They hunt in winter, when the temperatures can drop to -40C (-40F). A hunt begins with days of trekking on horseback through snow to a mountain or ridge giving an excellent view of prey for miles around. Hunters generally work in teams. After a fox is spotted, riders charge towards it to flush it into the open, and an eagle is released. If the eagle fails to make a kill, another is released. The skill of hunting with eagles, Svidensky says, lies in harnessing an unpredictable force of nature. "You don't really control the eagle. You can try and make her hunt an animal - and then it's a matter of nature. What will the eagle do? Will she make it? How will you get her back afterwards?"

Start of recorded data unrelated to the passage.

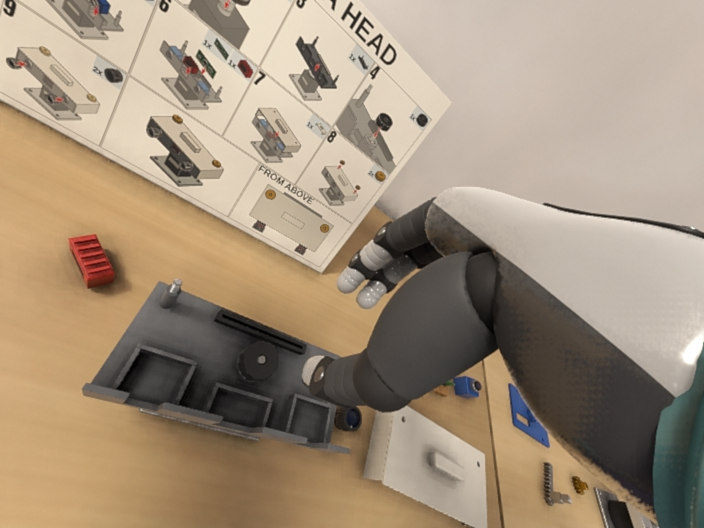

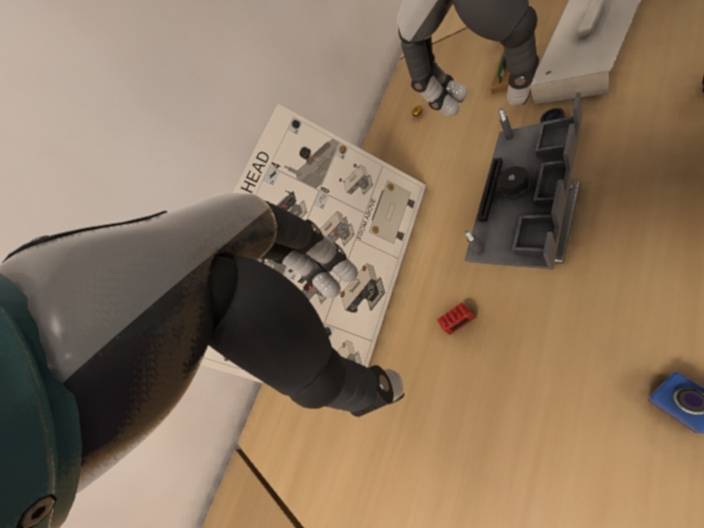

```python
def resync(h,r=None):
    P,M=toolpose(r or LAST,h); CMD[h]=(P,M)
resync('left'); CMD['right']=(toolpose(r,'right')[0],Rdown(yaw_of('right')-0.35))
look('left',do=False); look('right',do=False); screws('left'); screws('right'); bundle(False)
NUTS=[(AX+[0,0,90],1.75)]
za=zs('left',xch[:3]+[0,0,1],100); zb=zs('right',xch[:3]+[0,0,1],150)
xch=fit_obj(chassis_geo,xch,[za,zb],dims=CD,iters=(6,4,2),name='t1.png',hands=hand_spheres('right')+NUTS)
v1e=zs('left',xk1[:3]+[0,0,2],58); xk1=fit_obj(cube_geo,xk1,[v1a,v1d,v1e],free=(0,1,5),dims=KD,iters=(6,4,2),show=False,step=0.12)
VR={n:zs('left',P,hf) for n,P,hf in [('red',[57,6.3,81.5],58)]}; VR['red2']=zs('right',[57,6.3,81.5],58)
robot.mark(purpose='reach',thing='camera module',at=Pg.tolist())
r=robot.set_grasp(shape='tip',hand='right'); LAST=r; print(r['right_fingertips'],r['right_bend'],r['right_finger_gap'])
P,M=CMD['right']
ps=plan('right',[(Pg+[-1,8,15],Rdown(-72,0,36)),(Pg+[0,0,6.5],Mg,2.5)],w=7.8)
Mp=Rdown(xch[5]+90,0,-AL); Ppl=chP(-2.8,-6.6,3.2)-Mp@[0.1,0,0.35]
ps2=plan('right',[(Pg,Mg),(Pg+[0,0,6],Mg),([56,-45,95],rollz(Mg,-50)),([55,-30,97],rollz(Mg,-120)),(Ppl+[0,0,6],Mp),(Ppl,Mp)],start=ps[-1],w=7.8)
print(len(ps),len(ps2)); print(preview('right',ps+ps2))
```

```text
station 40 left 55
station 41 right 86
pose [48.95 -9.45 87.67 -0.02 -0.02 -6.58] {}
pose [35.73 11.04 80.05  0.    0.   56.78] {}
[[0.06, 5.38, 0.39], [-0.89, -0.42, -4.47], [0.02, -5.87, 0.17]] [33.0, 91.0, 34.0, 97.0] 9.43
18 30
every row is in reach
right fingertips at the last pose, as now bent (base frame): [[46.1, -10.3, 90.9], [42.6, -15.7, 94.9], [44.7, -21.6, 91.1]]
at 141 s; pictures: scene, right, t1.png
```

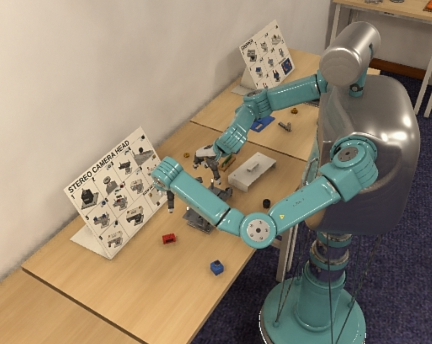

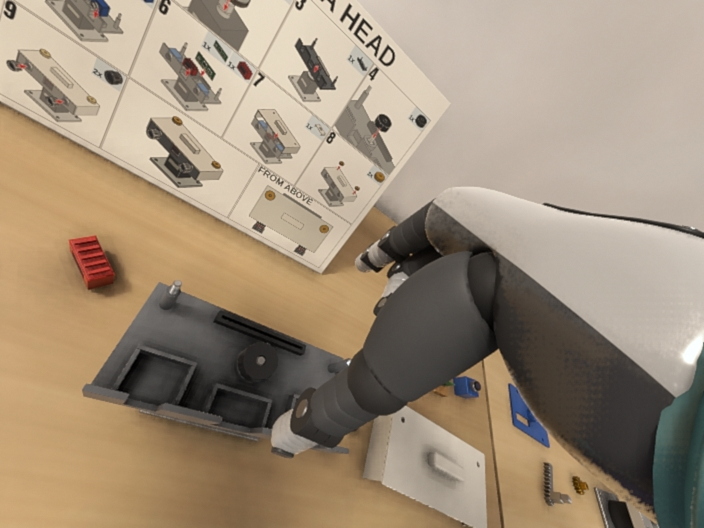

The eagles are not bred in captivity, but taken from nests at a young age. Female eaglets are chosen since they grow to a larger size - a large adult might be as heavy as seven kilos, with a wingspan of over 230cm. After years of service, on a spring morning, a hunter releases his mature eagle a final time, leaving a butchered sheep on the mountain as a farewell present. "That's how the Kazakh eagle hunters make sure that the eagles go back to nature and have their own strong newborns, for the sake of future generations", Svidensky says. He describes Ashol-Pan as a smiling, sweet and shy girl. His photographs of her engaging in what has been a male activity for around 2,000 years say something about Mongolia in the 21st Century.

"The generation that will decide what will happen with every tradition that Mongolia contains is this generation," says Svidensky, who showed Ashol-Pan's family the photographs on his laptop. "Everything there is going to change and is going to be redefined - and the possibilities are amazing."